3:30 to 5 p.m., April 9, 2024

Where

Title

Computational Imaging for Space Surveillance and Adaptive Optics 

Abstract

The proliferation of satellites at low-Earth orbits is happening at an unprecedented pace and will demand outstanding surveillance, imaging, and communication capabilities. For instance, ubiquitous space surveillance to optically detect functioning or defunct satellites and space debris may require a terapixel-scale all-sky camera. If ever built, a terapixel camera will not be scalable in SWAP-C and bandwidth. In the first part of the talk, I will describe our developments in optoelectronic coding and the use of event-based sensors linked with neuromorphic computing to achieve scalable compressive temporal imaging solutions, which will enable ultra high-resolution, wide-field optical monitoring capabilities for space situational awareness. Nevertheless, light travelling through the atmosphere is also heavily affected by atmospheric turbulence, troubling any attempt for high resolution imaging. We can use adaptive optics, which is a technique already used in astronomy to correct for the atmospheric turbulence to deliver sharp images. Since adaptive optics relies on traditional wavefront sensing technology that also have intrinsic limitations in terms of speed, resolution, sensitivity, linearity, calibration, and cost, in the second part of the talk I will introduce our computational imaging approach for wavefront sensing that exploits deep learning. Through the training of digital and optical neural network layers using an End-to-End approach, we show how we are crafting novel AI-driven wavefront sensors that not only may enable low-cost solutions for high-speed satellite communications and enhanced satellite imaging but will certainly boost the adaptive optics performance for the next generation of extremely large telescopes. 

Bio

Esteban Vera is an associate professor at Pontificia Universidad Católica de Valparaíso (PUCV), Chile.

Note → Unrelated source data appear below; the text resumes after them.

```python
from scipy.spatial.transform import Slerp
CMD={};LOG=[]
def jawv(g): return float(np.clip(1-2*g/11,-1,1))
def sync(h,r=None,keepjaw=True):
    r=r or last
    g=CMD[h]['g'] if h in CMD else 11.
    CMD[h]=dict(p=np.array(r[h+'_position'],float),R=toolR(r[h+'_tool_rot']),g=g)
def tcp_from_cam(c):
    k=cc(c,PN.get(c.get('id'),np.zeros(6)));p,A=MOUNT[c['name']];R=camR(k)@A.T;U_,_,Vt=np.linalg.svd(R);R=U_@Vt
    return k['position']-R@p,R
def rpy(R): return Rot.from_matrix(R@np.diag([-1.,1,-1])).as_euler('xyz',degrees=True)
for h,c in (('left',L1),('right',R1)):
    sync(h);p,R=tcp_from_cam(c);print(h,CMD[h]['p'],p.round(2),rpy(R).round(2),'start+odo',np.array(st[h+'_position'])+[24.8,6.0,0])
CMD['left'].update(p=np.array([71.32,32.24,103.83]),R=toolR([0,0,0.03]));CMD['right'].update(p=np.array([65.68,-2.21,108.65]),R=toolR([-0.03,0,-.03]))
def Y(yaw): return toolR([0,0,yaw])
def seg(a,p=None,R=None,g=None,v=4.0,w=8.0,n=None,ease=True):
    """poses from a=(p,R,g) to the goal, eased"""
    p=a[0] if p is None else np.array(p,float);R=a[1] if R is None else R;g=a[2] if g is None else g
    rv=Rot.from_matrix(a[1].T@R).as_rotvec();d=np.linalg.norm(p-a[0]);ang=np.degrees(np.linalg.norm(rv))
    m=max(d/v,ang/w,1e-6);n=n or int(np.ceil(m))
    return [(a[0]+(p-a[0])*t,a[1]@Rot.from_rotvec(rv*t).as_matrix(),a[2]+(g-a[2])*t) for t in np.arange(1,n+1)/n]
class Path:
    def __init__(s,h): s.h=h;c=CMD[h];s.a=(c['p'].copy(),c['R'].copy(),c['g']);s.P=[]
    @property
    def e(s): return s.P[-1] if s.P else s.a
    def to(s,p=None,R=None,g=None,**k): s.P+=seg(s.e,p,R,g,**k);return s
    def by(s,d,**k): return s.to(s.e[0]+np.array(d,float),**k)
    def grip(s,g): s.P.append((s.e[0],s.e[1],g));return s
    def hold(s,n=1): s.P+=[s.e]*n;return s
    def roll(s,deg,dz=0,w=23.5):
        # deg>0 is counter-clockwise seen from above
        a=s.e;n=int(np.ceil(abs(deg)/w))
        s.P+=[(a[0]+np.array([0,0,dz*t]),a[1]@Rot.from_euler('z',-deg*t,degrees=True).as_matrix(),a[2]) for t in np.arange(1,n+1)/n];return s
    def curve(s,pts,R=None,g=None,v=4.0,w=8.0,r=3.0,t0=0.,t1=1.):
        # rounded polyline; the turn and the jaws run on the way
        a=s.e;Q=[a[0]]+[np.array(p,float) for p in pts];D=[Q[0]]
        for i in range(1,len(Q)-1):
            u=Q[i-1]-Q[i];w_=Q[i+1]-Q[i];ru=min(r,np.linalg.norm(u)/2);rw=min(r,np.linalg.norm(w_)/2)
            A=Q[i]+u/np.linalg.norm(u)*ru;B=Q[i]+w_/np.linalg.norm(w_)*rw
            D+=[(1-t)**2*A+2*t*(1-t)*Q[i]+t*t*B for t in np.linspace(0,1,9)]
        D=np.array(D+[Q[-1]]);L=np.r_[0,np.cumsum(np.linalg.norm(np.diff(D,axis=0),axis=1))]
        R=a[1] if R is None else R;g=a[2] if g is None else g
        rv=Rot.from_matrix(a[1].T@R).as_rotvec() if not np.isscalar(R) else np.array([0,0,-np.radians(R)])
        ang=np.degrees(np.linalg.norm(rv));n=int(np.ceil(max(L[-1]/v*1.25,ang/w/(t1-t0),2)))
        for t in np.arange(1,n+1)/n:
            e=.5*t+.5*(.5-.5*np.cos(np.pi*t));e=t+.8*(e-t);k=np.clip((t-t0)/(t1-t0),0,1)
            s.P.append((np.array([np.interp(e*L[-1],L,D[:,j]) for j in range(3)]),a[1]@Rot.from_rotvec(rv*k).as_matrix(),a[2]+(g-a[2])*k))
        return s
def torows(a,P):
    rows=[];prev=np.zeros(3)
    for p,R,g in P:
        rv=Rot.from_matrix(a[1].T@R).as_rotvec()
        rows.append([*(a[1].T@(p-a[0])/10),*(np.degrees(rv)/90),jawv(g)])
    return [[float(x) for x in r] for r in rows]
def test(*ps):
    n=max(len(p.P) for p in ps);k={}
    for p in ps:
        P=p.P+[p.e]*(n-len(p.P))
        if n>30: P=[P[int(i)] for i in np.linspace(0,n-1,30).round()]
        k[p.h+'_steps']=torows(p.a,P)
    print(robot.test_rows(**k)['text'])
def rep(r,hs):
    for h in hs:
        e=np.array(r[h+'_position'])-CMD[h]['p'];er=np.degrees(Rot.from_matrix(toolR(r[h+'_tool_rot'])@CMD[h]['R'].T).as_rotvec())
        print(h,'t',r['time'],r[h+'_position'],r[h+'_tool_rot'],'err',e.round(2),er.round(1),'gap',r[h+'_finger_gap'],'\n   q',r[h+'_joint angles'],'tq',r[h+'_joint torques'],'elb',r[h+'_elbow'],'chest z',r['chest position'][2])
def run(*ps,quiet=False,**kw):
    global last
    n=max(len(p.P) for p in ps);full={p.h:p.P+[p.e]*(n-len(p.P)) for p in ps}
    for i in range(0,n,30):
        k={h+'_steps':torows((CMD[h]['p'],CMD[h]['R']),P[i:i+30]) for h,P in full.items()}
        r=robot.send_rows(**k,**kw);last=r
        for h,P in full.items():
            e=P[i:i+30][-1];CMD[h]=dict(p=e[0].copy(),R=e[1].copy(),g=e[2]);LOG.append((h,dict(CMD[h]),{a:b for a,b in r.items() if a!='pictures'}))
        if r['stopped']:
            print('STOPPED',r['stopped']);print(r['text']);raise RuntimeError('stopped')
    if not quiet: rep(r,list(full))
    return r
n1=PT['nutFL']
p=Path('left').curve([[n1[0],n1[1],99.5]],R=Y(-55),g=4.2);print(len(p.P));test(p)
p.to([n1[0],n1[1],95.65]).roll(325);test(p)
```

He worked as an engineer for two of the largest optical telescope projects in the world before obtaining his PhD degree in electrical engineering from the University of Concepción (Chile) in 2010, dealing with inverse problems in imaging such as non-uniformity correction, deconvolution, and superresolution. He was a postdoctoral researcher at the University of Arizona and Duke University working in gigapixel and X-ray imaging. Since 2016, he leads the Optoelectronics Lab at PUCV developing computational imaging solutions for practical, scalable compressive temporal and spectral imaging, while promoting the machine learning revolution in adaptive optics for space and astronomical applications. He is a senior member of Optica and now is serving as an associate editor for Optics Express and the IEEE Open Journal on Signal Processing.